Laura Werner wrote:
How about if we just deprecate the @#% thing and the two URIUtil methods that call it?I found four uses (not just two), and HttpClient itself does not use any of those four methods. My vote is to deprecate them away.
As for why these functions exist, I keep thinking along these lines - imagine you want to encode foreign language characters in a URL. The way to do it is to convert your string into bytes, and then URL encode the bytes as if it were ASCII. Reversing the process, take your URL, decode it into ASCII, treat each character as a byte, and then convert those bytes back via the expected encoding. So you can imagine that the first step would be precisely what these routines do - a conversion of a String into byte encoding XXX, and then back into a String in encoding YYY, where YYY almost certainly is ASCII. Having done that, you can use all your functions that URL encode a String instead of writing an additional function that takes bytes. Unfortunately, if the encoding YYY has any characters outside the 0-255 range, you'd be hosed, and the documentation doesn't say that.

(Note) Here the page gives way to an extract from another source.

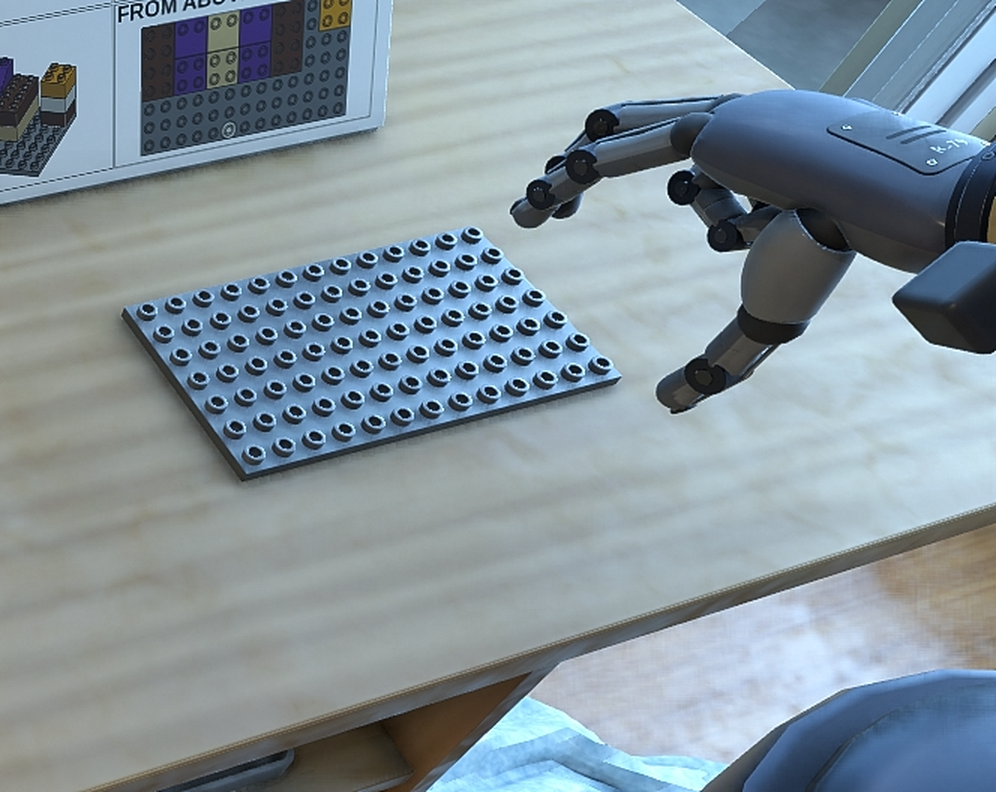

I think the W3C's official word on this is to use UTF-8 for the XXX encoding, but I don't know the link off the top of my head.
Maybe I'm getting the application wrong, though.
-eej.
P.S. I changed my name on send line, so as to avoid being confused with the newcomer also known as Eric Johnson. Just my luck. I bet some of us share the same birthday too. If only I contributed enough to be be blessed with a Middle-Earth name, then I wouldn't have to worry about ambiguity!